しかし、味までは分からないので果たしてレトルトカレーを4つ合成するとどうなるのか、その真実を確かめるためにいざ実食。
ガッと口にスプーンを運ぶ。

!?

あ、味の印象が薄い!!!

僕は混乱した。4種類のカレーは全てそれぞれ特色のある味を持っていた。酸味、甘味、苦味。しかし、合成したこのカレーは表現するならば「どこにも向かわない味」だった。
味がないわけではない。ただ物凄くぼんやりしている。何を考えてこのカレーを作ったんだ?と製作者の意図を勘繰りたくなるが、けして答えには届かない。不味いわけでもない。カレーの味はする。基礎はしっかりしている。しかし、何がしたいのか全く分からない味がする。甘いカレーが作りたかったのか?酸味のあるカレーか?肉は?スパイスは?分からない……何もかもが……このカレーからは何も伝わってこない……ふと自分がこのカレーに付けた名前を思い出す。

「ユニバース」

それは宇宙を意味する。僕がレトルトカレーの道を照らすために覗き込んだ先は深淵であった。この道は理解するには余りにも深く、そして、虚無であった。
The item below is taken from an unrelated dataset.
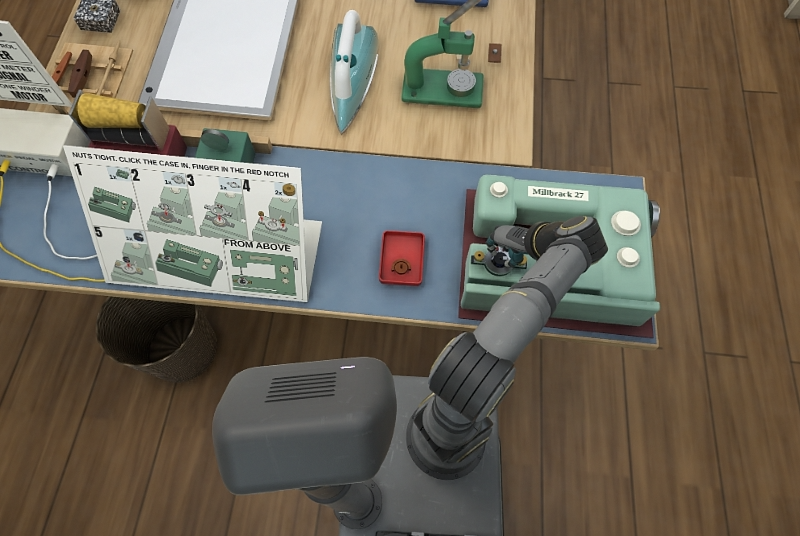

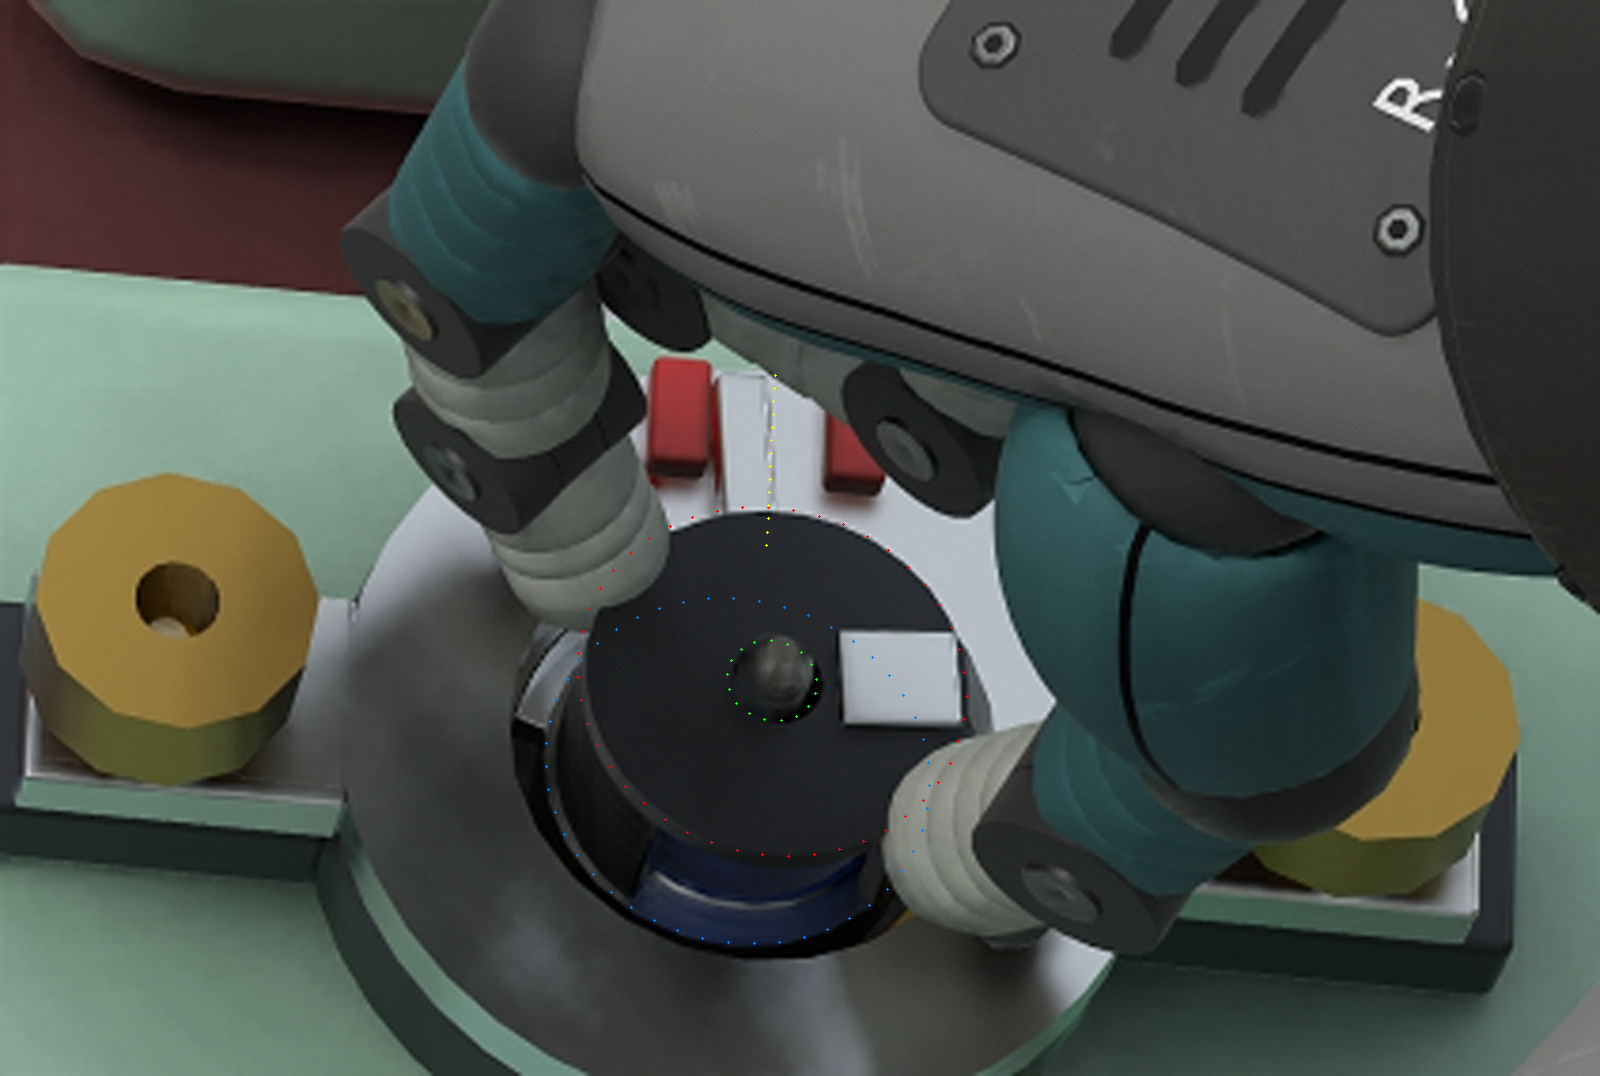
ちなみにユニバースを食べて数秒後に死ぬほど汗が出てきた挙句、10分ぐらい汗が止まらなかった。味が全然辛くないのに汗が出まくったので明らかにスパイスが人体に悪さをしている。

真面目に考えてどうしてこんなことになったのか?

最初にこの企画を考えた時、僕は物凄く美味しいカレーになるか、ものすごく不味いカレーになるかのどちらか(多分後者だと睨んでいた)ので虚無のカレーが出来上がるとは思っておらず滅茶苦茶驚いた。
今回、4種類のキーマカレーを合成して気付かされたことは各社が作っているレトルトカレーとは味の方向性を決めて作られているということだ。
製造過程で「こういう味にしよう」とゴールを定めて作られている。つまり、それぞれのレトルトカレーが既に完成している
完成しているカレーに他の完成したカレーをぶつけるとどうなるのか?
それが今回の実験ではっきりした。結果はコンセプトが対消滅するだった。
酸っぱさで食べさせようとしているカレーに甘さで食べさせようとしているカレーをぶつけると味が喧嘩するのではなく、両方の味がした結果、何を考えてこんな味にしたのか分からない味になるのだ。
よくよく考えると当然のことだが、普通は合成したら虚無が生まれるとは思わない。大変勉強になった。
そして、同時に同じコンセプトを持ったカレーを合成すればハイグレードになるのではないか?と考えた。つまり、レトルトカレーを作る会社がコンセプトを定めてカレーを作っているなら、こちらもコンセプトを定めて合成すればいいのだ。甘い系のカレーを集めて合成すれば甘い系のカレー+4が出来ると僕は睨んでいる。そのためには宇宙にも等しいレトルトカレーの裾野を踏破せねばならぬし、レトルトであろうがカレーは深淵にして容易く測りうるものではない。その教訓をもって今回は終わりとしたい。